同市によると、大谷地区では76人が死亡、行方不明になった。一方で、かつて観光地として栄えた大谷海岸の復旧・防潮堤の建設工事が開始、国が復興道路として整備する三陸沿岸道の大谷海岸-気仙沼中央インターチェンジ(IC)が開通するなど、復興に向けたインフラ整備が進む。

 同校は津波で校庭と校舎1階部分が浸水した。平成23年4月中旬に授業を開始したが、翌月、校庭にプレハブの仮設住宅186戸が建設された。応急措置として仮の校庭を整備、体育の授業に使用していた。

 仮の校庭は道路を挟んだ校舎の裏側にある。隣接する大谷中も使用するため、体育の授業では大谷小が優先的に、放課後の時間帯は大谷中の生徒が部活動で利用するようにするなど、互いに譲り合いながら使ってきた。

 仮設住宅に入居していた住民の退去が始まり、昨年11月にプレハブ撤去を開始し、校庭の整備が完了。

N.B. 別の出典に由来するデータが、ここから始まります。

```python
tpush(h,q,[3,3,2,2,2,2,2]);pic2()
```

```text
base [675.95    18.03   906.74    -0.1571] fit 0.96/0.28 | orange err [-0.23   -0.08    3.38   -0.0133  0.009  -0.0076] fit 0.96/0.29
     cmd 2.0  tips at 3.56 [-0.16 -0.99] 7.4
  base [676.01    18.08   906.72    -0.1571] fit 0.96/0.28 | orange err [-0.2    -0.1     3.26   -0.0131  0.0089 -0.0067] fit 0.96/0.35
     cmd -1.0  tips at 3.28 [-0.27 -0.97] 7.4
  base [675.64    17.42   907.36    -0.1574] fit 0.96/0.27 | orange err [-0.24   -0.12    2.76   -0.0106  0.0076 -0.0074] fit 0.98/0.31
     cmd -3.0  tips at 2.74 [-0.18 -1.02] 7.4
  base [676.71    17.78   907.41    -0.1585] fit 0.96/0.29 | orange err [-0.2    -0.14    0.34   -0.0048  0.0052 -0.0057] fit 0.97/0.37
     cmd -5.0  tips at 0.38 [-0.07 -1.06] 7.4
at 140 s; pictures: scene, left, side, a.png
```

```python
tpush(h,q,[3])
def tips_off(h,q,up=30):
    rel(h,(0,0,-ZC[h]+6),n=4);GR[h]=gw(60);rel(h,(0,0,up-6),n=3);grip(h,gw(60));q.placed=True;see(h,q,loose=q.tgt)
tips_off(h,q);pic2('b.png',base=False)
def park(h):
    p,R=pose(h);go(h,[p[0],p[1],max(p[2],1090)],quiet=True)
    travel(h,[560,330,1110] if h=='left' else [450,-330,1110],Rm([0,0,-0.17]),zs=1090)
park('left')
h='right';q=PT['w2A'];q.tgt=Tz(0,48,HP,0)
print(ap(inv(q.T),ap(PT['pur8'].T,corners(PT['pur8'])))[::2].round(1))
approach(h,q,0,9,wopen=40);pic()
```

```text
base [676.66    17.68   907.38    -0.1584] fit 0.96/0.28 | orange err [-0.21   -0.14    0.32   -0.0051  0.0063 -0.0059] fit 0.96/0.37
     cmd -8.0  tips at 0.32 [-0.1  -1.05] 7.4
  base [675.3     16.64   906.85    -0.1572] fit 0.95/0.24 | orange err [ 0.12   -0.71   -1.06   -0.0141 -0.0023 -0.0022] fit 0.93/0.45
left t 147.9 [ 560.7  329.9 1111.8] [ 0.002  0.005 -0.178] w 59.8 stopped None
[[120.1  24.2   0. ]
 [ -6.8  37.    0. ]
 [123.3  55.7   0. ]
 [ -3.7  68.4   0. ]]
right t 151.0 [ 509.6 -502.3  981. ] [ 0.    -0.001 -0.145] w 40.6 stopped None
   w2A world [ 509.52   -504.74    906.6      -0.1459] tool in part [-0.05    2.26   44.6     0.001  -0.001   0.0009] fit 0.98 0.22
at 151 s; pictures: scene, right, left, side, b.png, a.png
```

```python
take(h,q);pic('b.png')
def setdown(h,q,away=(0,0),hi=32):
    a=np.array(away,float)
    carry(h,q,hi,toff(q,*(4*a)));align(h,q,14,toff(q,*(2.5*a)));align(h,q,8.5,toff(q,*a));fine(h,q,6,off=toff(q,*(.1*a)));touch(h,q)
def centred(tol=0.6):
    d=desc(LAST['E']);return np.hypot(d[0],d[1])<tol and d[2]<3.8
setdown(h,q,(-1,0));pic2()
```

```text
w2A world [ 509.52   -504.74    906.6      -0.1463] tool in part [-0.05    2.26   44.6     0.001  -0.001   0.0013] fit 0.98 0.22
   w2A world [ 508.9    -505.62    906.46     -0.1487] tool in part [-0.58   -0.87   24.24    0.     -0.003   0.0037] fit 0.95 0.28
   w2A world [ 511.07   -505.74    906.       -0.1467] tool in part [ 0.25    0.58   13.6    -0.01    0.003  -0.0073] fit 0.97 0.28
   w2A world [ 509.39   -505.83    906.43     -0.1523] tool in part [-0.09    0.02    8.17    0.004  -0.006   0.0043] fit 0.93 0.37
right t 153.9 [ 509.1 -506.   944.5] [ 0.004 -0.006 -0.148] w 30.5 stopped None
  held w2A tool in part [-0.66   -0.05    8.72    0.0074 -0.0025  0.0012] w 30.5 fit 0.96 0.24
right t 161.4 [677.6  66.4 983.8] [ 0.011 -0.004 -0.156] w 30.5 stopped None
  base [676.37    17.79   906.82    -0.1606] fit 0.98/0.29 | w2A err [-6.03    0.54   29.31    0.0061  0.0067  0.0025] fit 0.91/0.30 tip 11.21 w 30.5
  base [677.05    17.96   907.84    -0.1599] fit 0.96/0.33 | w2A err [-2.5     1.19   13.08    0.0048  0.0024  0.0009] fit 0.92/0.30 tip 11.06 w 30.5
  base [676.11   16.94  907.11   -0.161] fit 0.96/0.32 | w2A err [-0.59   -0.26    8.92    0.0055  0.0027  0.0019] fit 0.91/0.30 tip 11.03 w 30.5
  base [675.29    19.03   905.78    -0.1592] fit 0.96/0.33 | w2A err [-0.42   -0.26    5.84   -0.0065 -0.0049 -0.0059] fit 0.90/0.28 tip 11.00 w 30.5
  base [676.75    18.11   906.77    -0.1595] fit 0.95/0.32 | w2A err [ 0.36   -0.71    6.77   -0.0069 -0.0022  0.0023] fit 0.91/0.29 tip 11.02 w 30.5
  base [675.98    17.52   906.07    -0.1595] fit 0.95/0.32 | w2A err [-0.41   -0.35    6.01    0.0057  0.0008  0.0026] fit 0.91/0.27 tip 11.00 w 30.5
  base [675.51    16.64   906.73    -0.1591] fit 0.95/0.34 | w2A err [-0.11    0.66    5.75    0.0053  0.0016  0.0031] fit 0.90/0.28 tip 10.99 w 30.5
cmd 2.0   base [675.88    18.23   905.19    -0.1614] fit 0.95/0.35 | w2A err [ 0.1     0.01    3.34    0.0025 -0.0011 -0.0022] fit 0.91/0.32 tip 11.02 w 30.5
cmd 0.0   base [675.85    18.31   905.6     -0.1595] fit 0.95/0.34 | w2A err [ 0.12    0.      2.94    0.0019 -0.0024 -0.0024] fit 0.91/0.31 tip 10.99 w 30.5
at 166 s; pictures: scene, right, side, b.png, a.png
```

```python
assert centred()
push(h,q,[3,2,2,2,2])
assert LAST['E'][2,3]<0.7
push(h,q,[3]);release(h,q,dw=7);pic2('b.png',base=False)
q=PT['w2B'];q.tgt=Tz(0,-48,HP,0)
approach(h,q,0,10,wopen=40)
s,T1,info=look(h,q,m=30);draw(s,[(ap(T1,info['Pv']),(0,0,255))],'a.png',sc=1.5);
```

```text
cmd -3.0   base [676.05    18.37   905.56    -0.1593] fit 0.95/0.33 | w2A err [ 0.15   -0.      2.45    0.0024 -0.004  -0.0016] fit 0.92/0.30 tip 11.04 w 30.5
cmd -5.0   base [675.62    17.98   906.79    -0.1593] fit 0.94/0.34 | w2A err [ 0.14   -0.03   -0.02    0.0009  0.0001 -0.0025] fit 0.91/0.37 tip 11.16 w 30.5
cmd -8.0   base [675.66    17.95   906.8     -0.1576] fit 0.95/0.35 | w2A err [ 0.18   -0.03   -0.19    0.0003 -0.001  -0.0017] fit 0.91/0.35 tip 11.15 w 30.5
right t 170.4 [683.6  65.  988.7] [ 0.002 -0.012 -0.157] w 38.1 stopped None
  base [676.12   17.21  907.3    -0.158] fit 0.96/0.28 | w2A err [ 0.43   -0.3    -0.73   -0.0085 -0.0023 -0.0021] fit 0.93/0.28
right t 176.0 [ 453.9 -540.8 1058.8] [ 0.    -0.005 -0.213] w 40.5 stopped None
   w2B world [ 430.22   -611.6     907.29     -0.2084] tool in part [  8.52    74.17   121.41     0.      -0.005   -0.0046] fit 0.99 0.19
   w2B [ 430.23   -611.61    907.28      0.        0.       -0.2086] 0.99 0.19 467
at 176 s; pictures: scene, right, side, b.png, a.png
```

20人の新入生を迎えて新年度の授業が始まった11日、在校生は初めて、広々とした元の校庭を使えるようになった。

 この日の日中、児童はさっそく校庭でサッカーや駆けっこをするなど、のびのびと遊ぶ姿がみられた。下校途中の男子児童は「広くなってよかった、うれしい」と声を弾ませた。

 同校の小松幸恵教頭は「仮の校庭は道路を渡らないといけなかった。校庭が教室の目の前に戻ってきて目が届きやすい。安心して遊んでもらえる」と話す。5月には7年ぶりに元の校庭で運動会を開くといい、小野寺直樹校長は「保護者の方々にも広くなった校庭をお披露目したい」と話した。